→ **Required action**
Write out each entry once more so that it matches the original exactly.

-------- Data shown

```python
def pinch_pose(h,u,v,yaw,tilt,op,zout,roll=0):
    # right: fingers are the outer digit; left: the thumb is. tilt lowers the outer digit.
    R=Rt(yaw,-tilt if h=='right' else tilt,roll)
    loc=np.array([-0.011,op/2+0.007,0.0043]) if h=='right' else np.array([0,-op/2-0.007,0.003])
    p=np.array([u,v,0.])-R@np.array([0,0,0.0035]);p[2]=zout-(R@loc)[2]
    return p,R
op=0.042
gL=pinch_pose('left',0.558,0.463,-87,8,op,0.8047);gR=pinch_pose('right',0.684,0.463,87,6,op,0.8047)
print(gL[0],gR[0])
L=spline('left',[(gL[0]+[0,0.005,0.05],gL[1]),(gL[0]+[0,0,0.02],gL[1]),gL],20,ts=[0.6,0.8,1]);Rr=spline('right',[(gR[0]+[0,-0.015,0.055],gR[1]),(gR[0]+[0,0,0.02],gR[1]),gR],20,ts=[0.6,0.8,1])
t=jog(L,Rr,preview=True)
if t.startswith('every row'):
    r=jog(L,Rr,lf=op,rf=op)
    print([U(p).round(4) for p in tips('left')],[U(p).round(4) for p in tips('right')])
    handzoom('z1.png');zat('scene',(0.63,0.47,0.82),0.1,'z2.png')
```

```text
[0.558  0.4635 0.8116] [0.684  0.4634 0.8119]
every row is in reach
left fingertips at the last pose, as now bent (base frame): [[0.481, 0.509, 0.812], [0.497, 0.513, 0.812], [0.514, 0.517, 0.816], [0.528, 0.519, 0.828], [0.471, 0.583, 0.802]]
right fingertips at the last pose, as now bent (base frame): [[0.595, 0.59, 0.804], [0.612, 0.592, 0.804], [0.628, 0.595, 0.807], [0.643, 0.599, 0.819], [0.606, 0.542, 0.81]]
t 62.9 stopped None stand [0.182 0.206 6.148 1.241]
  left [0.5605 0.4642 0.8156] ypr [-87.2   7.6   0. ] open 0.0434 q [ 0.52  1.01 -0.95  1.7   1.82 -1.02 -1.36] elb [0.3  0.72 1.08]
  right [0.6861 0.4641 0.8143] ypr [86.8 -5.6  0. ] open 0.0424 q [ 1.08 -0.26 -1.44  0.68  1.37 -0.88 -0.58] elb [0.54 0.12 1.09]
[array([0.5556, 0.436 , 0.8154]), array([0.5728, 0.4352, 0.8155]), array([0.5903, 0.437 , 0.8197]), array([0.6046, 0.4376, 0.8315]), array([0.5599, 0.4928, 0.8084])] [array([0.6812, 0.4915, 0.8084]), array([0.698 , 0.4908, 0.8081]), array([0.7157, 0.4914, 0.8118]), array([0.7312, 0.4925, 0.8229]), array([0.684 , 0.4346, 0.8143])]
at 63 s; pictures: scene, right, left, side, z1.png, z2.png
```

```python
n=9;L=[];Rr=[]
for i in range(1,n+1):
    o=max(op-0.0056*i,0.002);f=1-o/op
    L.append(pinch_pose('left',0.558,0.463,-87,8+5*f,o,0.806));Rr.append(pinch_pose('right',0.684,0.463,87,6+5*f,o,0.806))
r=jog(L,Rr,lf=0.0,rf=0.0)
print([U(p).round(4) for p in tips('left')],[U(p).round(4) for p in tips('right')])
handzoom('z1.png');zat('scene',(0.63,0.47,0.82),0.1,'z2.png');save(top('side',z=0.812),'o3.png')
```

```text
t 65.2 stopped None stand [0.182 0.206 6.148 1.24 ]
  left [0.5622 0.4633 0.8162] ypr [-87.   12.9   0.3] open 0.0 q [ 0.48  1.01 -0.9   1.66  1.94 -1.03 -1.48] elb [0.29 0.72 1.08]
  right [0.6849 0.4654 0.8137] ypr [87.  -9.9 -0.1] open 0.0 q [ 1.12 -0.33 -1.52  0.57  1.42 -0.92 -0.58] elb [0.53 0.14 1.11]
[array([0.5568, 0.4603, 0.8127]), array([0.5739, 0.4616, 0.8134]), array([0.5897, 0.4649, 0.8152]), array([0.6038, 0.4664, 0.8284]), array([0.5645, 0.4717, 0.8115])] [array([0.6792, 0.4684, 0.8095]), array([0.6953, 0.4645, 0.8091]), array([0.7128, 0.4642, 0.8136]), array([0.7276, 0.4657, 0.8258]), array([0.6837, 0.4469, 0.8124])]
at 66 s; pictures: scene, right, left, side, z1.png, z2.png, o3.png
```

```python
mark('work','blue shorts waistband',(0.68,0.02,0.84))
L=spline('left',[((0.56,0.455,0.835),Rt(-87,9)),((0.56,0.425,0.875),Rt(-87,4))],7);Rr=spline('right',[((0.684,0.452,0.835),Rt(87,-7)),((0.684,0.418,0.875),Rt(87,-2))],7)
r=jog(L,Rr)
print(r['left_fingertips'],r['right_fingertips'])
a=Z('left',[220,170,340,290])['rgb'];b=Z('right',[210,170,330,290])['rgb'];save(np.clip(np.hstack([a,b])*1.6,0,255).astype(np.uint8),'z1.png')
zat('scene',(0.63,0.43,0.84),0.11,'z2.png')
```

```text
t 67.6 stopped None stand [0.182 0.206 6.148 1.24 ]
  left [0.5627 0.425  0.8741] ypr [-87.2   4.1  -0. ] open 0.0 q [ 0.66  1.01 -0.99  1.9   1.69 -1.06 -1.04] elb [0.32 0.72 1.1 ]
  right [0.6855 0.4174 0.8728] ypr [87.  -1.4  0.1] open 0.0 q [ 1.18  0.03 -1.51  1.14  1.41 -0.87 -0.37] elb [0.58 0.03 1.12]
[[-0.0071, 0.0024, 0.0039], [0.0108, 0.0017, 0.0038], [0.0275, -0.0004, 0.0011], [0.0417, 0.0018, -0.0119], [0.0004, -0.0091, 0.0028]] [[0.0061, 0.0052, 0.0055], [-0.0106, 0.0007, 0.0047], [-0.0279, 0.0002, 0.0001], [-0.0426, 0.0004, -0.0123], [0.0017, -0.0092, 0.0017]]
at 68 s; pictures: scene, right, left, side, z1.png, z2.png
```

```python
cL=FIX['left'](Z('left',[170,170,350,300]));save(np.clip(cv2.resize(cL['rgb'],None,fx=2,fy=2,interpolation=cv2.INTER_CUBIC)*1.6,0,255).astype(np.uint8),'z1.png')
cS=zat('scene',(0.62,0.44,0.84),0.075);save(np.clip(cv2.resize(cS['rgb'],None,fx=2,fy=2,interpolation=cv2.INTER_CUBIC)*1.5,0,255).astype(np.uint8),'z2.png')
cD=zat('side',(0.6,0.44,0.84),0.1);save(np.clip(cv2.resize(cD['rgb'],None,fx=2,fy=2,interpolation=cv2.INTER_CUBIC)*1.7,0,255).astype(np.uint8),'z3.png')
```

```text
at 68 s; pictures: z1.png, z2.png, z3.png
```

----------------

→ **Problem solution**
```python
def pinch_pose(h,u,v,yaw,tilt,op,zout,roll=0):
    # right: fingers are the outer digit; left: the thumb is. tilt lowers the outer digit.
    R=Rt(yaw,-tilt if h=='right' else tilt,roll)
    loc=np.array([-0.011,op/2+0.007,0.0043]) if h=='right' else np.array([0,-op/2-0.007,0.003])
    p=np.array([u,v,0.])-R@np.array([0,0,0.0035]);p[2]=zout-(R@loc)[2]
    return p,R
op=0.042
gL=pinch_pose('left',0.558,0.463,-87,8,op,0.8047);gR=pinch_pose('right',0.684,0.463,87,6,op,0.8047)
print(gL[0],gR[0])
L=spline('left',[(gL[0]+[0,0.005,0.05],gL[1]),(gL[0]+[0,0,0.02],gL[1]),gL],20,ts=[0.6,0.8,1]);Rr=spline('right',[(gR[0]+[0,-0.015,0.055],gR[1]),(gR[0]+[0,0,0.02],gR[1]),gR],20,ts=[0.6,0.8,1])
t=jog(L,Rr,preview=True)
if t.startswith('every row'):
    r=jog(L,Rr,lf=op,rf=op)
    print([U(p).round(4) for p in tips('left')],[U(p).round(4) for p in tips('right')])
    handzoom('z1.png');zat('scene',(0.63,0.47,0.82),0.1,'z2.png')
```

```text
[0.558  0.4635 0.8116] [0.684  0.4634 0.8119]
every row is in reach
left fingertips at the last pose, as now bent (base frame): [[0.481, 0.509, 0.812], [0.497, 0.513, 0.812], [0.514, 0.517, 0.816], [0.528, 0.519, 0.828], [0.471, 0.583, 0.802]]
right fingertips at the last pose, as now bent (base frame): [[0.595, 0.59, 0.804], [0.612, 0.592, 0.804], [0.628, 0.595, 0.807], [0.643, 0.599, 0.819], [0.606, 0.542, 0.81]]
t 62.9 stopped None stand [0.182 0.206 6.148 1.241]
  left [0.5605 0.4642 0.8156] ypr [-87.2   7.6   0. ] open 0.0434 q [ 0.52  1.01 -0.95  1.7   1.82 -1.02 -1.36] elb [0.3  0.72 1.08]
  right [0.6861 0.4641 0.8143] ypr [86.8 -5.6  0. ] open 0.0424 q [ 1.08 -0.26 -1.44  0.68  1.37 -0.88 -0.58] elb [0.54 0.12 1.09]
[array([0.5556, 0.436 , 0.8154]), array([0.5728, 0.4352, 0.8155]), array([0.5903, 0.437 , 0.8197]), array([0.6046, 0.4376, 0.8315]), array([0.5599, 0.4928, 0.8084])] [array([0.6812, 0.4915, 0.8084]), array([0.698 , 0.4908, 0.8081]), array([0.7157, 0.4914, 0.8118]), array([0.7312, 0.4925, 0.8229]), array([0.684 , 0.4346, 0.8143])]
at 63 s; pictures: scene, right, left, side, z1.png, z2.png
```

```python
n=9;L=[];Rr=[]
for i in range(1,n+1):
    o=max(op-0.0056*i,0.002);f=1-o/op
    L.append(pinch_pose('left',0.558,0.463,-87,8+5*f,o,0.806));Rr.append(pinch_pose('right',0.684,0.463,87,6+5*f,o,0.806))
r=jog(L,Rr,lf=0.0,rf=0.0)
print([U(p).round(4) for p in tips('left')],[U(p).round(4) for p in tips('right')])
handzoom('z1.png');zat('scene',(0.63,0.47,0.82),0.1,'z2.png');save(top('side',z=0.812),'o3.png')
```

```text
t 65.2 stopped None stand [0.182 0.206 6.148 1.24 ]
  left [0.5622 0.4633 0.8162] ypr [-87.   12.9   0.3] open 0.0 q [ 0.48  1.01 -0.9   1.66  1.94 -1.03 -1.48] elb [0.29 0.72 1.08]
  right [0.6849 0.4654 0.8137] ypr [87.  -9.9 -0.1] open 0.0 q [ 1.12 -0.33 -1.52  0.57  1.42 -0.92 -0.58] elb [0.53 0.14 1.11]
[array([0.5568, 0.4603, 0.8127]), array([0.5739, 0.4616, 0.8134]), array([0.5897, 0.4649, 0.8152]), array([0.6038, 0.4664, 0.8284]), array([0.5645, 0.4717, 0.8115])] [array([0.6792, 0.4684, 0.8095]), array([0.6953, 0.4645, 0.8091]), array([0.7128, 0.4642, 0.8136]), array([0.7276, 0.4657, 0.8258]), array([0.6837, 0.4469, 0.8124])]
at 66 s; pictures: scene, right, left, side, z1.png, z2.png, o3.png
```

```python
mark('work','blue shorts waistband',(0.68,0.02,0.84))
L=spline('left',[((0.56,0.455,0.835),Rt(-87,9)),((0.56,0.425,0.875),Rt(-87,4))],7);Rr=spline('right',[((0.684,0.452,0.835),Rt(87,-7)),((0.684,0.418,0.875),Rt(87,-2))],7)
r=jog(L,Rr)
print(r['left_fingertips'],r['right_fingertips'])
a=Z('left',[220,170,340,290])['rgb'];b=Z('right',[210,170,330,290])['rgb'];save(np.clip(np.hstack([a,b])*1.6,0,255).astype(np.uint8),'z1.png')
zat('scene',(0.63,0.43,0.84),0.11,'z2.png')
```

```text
t 67.6 stopped None stand [0.182 0.206 6.148 1.24 ]
  left [0.5627 0.425  0.8741] ypr [-87.2   4.1  -0. ] open 0.0 q [ 0.66  1.01 -0.99  1.9   1.69 -1.06 -1.04] elb [0.32 0.72 1.1 ]
  right [0.6855 0.4174 0.8728] ypr [87.  -1.4  0.1] open 0.0 q [ 1.18  0.03 -1.51  1.14  1.41 -0.87 -0.37] elb [0.58 0.03 1.12]
[[-0.0071, 0.0024, 0.0039], [0.0108, 0.0017, 0.0038], [0.0275, -0.0004, 0.0011], [0.0417, 0.0018, -0.0119], [0.0004, -0.0091, 0.0028]] [[0.0061, 0.0052, 0.0055], [-0.0106, 0.0007, 0.0047], [-0.0279, 0.0002, 0.0001], [-0.0426, 0.0004, -0.0123], [0.0017, -0.0092, 0.0017]]
at 68 s; pictures: scene, right, left, side, z1.png, z2.png
```

```python
cL=FIX['left'](Z('left',[170,170,350,300]));save(np.clip(cv2.resize(cL['rgb'],None,fx=2,fy=2,interpolation=cv2.INTER_CUBIC)*1.6,0,255).astype(np.uint8),'z1.png')
cS=zat('scene',(0.62,0.44,0.84),0.075);save(np.clip(cv2.resize(cS['rgb'],None,fx=2,fy=2,interpolation=cv2.INTER_CUBIC)*1.5,0,255).astype(np.uint8),'z2.png')
cD=zat('side',(0.6,0.44,0.84),0.1);save(np.clip(cv2.resize(cD['rgb'],None,fx=2,fy=2,interpolation=cv2.INTER_CUBIC)*1.7,0,255).astype(np.uint8),'z3.png')
```

```text
at 68 s; pictures: z1.png, z2.png, z3.png
```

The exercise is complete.